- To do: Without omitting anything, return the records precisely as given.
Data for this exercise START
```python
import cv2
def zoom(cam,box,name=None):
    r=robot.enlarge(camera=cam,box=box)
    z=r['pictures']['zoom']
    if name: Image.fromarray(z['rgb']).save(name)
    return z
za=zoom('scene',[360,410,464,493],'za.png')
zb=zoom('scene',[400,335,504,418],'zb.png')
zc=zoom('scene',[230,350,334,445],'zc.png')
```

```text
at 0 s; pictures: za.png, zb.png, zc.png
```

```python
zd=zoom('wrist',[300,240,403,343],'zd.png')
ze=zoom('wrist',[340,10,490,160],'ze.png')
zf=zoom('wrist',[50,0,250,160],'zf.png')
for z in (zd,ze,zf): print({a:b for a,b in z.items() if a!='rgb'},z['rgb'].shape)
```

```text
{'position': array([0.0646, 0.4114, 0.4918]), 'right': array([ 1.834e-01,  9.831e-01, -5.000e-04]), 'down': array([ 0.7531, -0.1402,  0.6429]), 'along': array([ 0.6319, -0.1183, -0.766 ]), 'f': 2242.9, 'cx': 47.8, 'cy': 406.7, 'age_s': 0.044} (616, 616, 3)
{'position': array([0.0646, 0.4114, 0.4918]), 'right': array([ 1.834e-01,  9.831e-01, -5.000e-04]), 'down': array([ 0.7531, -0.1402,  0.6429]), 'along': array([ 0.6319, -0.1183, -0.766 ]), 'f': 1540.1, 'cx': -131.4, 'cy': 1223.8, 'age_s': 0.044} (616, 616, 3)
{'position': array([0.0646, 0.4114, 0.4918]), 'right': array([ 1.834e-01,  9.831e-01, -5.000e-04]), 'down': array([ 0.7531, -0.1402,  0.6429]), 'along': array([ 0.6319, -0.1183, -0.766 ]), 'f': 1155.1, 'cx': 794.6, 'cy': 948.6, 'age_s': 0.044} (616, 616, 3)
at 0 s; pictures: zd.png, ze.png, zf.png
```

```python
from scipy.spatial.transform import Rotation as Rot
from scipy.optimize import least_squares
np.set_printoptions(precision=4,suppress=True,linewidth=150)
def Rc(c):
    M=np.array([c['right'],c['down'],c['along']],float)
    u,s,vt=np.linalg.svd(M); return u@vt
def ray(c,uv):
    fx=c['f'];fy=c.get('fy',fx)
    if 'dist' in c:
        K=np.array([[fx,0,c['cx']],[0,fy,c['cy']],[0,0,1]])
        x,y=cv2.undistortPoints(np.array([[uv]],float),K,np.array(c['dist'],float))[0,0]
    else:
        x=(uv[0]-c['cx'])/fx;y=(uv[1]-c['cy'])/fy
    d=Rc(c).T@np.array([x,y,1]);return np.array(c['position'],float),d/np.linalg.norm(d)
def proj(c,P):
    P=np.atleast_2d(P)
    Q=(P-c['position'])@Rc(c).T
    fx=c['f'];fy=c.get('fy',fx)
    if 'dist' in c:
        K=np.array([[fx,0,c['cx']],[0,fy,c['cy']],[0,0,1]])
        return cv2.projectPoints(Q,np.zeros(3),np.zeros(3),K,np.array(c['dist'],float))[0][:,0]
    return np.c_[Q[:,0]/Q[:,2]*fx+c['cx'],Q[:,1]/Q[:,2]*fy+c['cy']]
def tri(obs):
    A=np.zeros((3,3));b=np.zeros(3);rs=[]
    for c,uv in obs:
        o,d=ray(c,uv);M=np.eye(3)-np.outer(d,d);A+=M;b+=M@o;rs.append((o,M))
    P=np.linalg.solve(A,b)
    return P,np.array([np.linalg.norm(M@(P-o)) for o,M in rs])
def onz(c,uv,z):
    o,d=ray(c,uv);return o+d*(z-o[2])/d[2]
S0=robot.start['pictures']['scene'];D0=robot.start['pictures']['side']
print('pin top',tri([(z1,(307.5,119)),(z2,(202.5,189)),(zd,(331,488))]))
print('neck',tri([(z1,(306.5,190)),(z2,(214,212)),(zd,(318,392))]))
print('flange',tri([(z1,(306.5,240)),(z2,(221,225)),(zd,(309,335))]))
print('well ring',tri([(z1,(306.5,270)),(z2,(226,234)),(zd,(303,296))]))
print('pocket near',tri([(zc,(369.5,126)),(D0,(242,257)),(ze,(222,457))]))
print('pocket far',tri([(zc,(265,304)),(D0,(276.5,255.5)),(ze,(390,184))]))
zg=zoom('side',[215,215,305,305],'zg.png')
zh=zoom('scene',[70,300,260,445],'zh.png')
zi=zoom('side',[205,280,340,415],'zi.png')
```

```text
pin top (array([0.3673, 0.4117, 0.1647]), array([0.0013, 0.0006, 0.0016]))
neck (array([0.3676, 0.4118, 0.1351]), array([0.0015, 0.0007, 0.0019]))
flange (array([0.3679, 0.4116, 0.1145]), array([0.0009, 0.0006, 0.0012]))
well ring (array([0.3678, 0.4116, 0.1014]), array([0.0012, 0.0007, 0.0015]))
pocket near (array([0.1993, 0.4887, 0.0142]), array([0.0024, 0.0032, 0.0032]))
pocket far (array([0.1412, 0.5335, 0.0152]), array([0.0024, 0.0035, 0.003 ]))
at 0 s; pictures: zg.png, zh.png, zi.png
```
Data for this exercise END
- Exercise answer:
```python
import cv2
def zoom(cam,box,name=None):
    r=robot.enlarge(camera=cam,box=box)
    z=r['pictures']['zoom']
    if name: Image.fromarray(z['rgb']).save(name)
    return z
za=zoom('scene',[360,410,464,493],'za.png')
zb=zoom('scene',[400,335,504,418],'zb.png')
zc=zoom('scene',[230,350,334,445],'zc.png')
```

```text
at 0 s; pictures: za.png, zb.png, zc.png
```

```python
zd=zoom('wrist',[300,240,403,343],'zd.png')
ze=zoom('wrist',[340,10,490,160],'ze.png')
zf=zoom('wrist',[50,0,250,160],'zf.png')
for z in (zd,ze,zf): print({a:b for a,b in z.items() if a!='rgb'},z['rgb'].shape)
```

```text
{'position': array([0.0646, 0.4114, 0.4918]), 'right': array([ 1.834e-01,  9.831e-01, -5.000e-04]), 'down': array([ 0.7531, -0.1402,  0.6429]), 'along': array([ 0.6319, -0.1183, -0.766 ]), 'f': 2242.9, 'cx': 47.8, 'cy': 406.7, 'age_s': 0.044} (616, 616, 3)
{'position': array([0.0646, 0.4114, 0.4918]), 'right': array([ 1.834e-01,  9.831e-01, -5.000e-04]), 'down': array([ 0.7531, -0.1402,  0.6429]), 'along': array([ 0.6319, -0.1183, -0.766 ]), 'f': 1540.1, 'cx': -131.4, 'cy': 1223.8, 'age_s': 0.044} (616, 616, 3)
{'position': array([0.0646, 0.4114, 0.4918]), 'right': array([ 1.834e-01,  9.831e-01, -5.000e-04]), 'down': array([ 0.7531, -0.1402,  0.6429]), 'along': array([ 0.6319, -0.1183, -0.766 ]), 'f': 1155.1, 'cx': 794.6, 'cy': 948.6, 'age_s': 0.044} (616, 616, 3)
at 0 s; pictures: zd.png, ze.png, zf.png
```

```python
from scipy.spatial.transform import Rotation as Rot
from scipy.optimize import least_squares
np.set_printoptions(precision=4,suppress=True,linewidth=150)
def Rc(c):
    M=np.array([c['right'],c['down'],c['along']],float)
    u,s,vt=np.linalg.svd(M); return u@vt
def ray(c,uv):
    fx=c['f'];fy=c.get('fy',fx)
    if 'dist' in c:
        K=np.array([[fx,0,c['cx']],[0,fy,c['cy']],[0,0,1]])
        x,y=cv2.undistortPoints(np.array([[uv]],float),K,np.array(c['dist'],float))[0,0]
    else:
        x=(uv[0]-c['cx'])/fx;y=(uv[1]-c['cy'])/fy
    d=Rc(c).T@np.array([x,y,1]);return np.array(c['position'],float),d/np.linalg.norm(d)
def proj(c,P):
    P=np.atleast_2d(P)
    Q=(P-c['position'])@Rc(c).T
    fx=c['f'];fy=c.get('fy',fx)
    if 'dist' in c:
        K=np.array([[fx,0,c['cx']],[0,fy,c['cy']],[0,0,1]])
        return cv2.projectPoints(Q,np.zeros(3),np.zeros(3),K,np.array(c['dist'],float))[0][:,0]
    return np.c_[Q[:,0]/Q[:,2]*fx+c['cx'],Q[:,1]/Q[:,2]*fy+c['cy']]
def tri(obs):
    A=np.zeros((3,3));b=np.zeros(3);rs=[]
    for c,uv in obs:
        o,d=ray(c,uv);M=np.eye(3)-np.outer(d,d);A+=M;b+=M@o;rs.append((o,M))
    P=np.linalg.solve(A,b)
    return P,np.array([np.linalg.norm(M@(P-o)) for o,M in rs])
def onz(c,uv,z):
    o,d=ray(c,uv);return o+d*(z-o[2])/d[2]
S0=robot.start['pictures']['scene'];D0=robot.start['pictures']['side']
print('pin top',tri([(z1,(307.5,119)),(z2,(202.5,189)),(zd,(331,488))]))
print('neck',tri([(z1,(306.5,190)),(z2,(214,212)),(zd,(318,392))]))
print('flange',tri([(z1,(306.5,240)),(z2,(221,225)),(zd,(309,335))]))
print('well ring',tri([(z1,(306.5,270)),(z2,(226,234)),(zd,(303,296))]))
print('pocket near',tri([(zc,(369.5,126)),(D0,(242,257)),(ze,(222,457))]))
print('pocket far',tri([(zc,(265,304)),(D0,(276.5,255.5)),(ze,(390,184))]))
zg=zoom('side',[215,215,305,305],'zg.png')
zh=zoom('scene',[70,300,260,445],'zh.png')
zi=zoom('side',[205,280,340,415],'zi.png')
```

```text
pin top (array([0.3673, 0.4117, 0.1647]), array([0.0013, 0.0006, 0.0016]))
neck (array([0.3676, 0.4118, 0.1351]), array([0.0015, 0.0007, 0.0019]))
flange (array([0.3679, 0.4116, 0.1145]), array([0.0009, 0.0006, 0.0012]))
well ring (array([0.3678, 0.4116, 0.1014]), array([0.0012, 0.0007, 0.0015]))
pocket near (array([0.1993, 0.4887, 0.0142]), array([0.0024, 0.0032, 0.0032]))
pocket far (array([0.1412, 0.5335, 0.0152]), array([0.0024, 0.0035, 0.003 ]))
at 0 s; pictures: zg.png, zh.png, zi.png
```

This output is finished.